Atomic Mass: Videos & Practice Problems

So atomic mass is the mass of an element that includes the masses of all three subatomic particles. So we're looking at all the protons, neutrons and electrons for a given element. We can also say that atomic masses of elements can be found by simply looking at the periodic table.

So if we take a look here, the first element of the periodic table is H. H stands for hydrogen. Now later on we'll go into how element symbols are related to names. But for now realize that is hydrogen. This number below it, this 1.008 here that we have, that is its atomic mass. And if we look, we can see that a majority of the elements have atomic masses that are not whole numbers.

Well, that's because the atomic mass of an element is an average of all of its isotopes. So hydrogen has several different isotopes, and from those isotopes we're taking the average mass. That's why we do not have whole numbers. Now we can say here that this atomic mass can come in different units. Now we're used to one of them, and that would be grams per mole.

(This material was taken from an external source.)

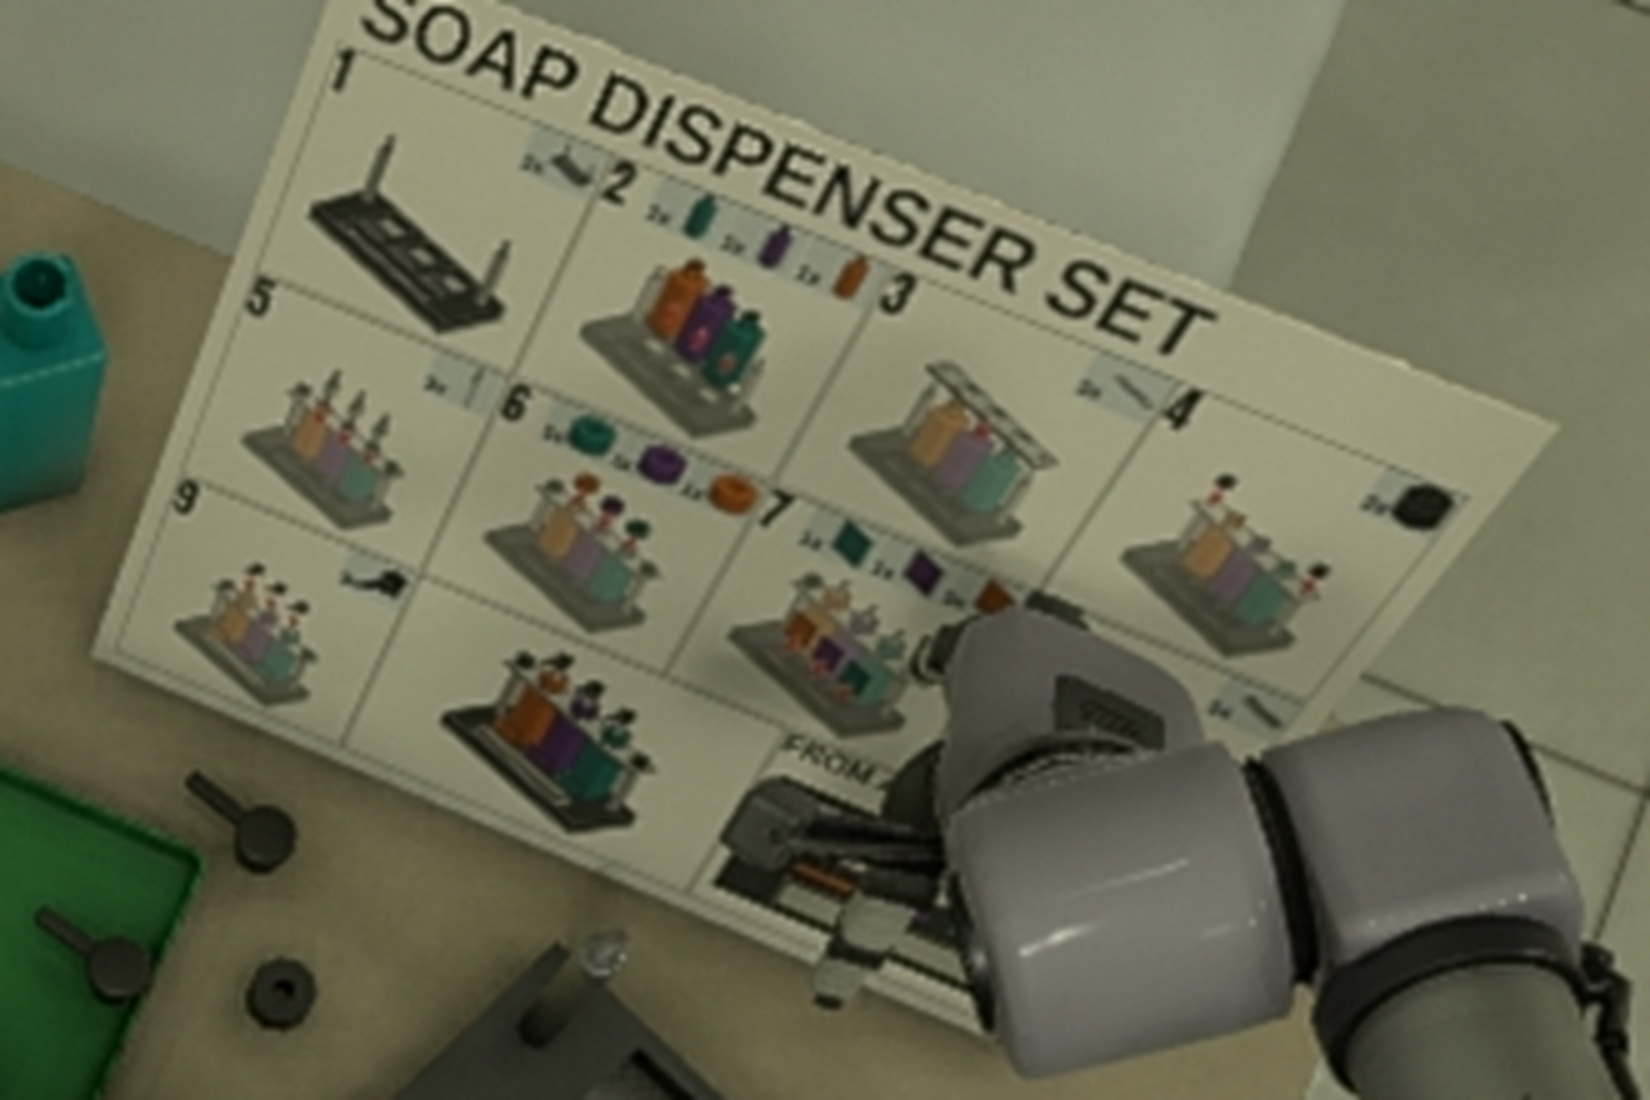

That's our normal units for atomic mass, but can also be expressed as atomic mass units or Daltons. Now recall that an atomic mass unit itself is equal to 1.66×10-27 kg. So just realize when it comes to the periodic table, we have the element symbol for each of these elements, and this number on the bottom, which is not a whole number, is the atomic mass.

The number on the top, which will always be a whole number. That is our atomic number. And remember, your atomic number uses the variable Z. So keep this in mind when looking at any periodic table. Now that we've talked about the basic parts of a typical periodic table, let's continue on with additional videos.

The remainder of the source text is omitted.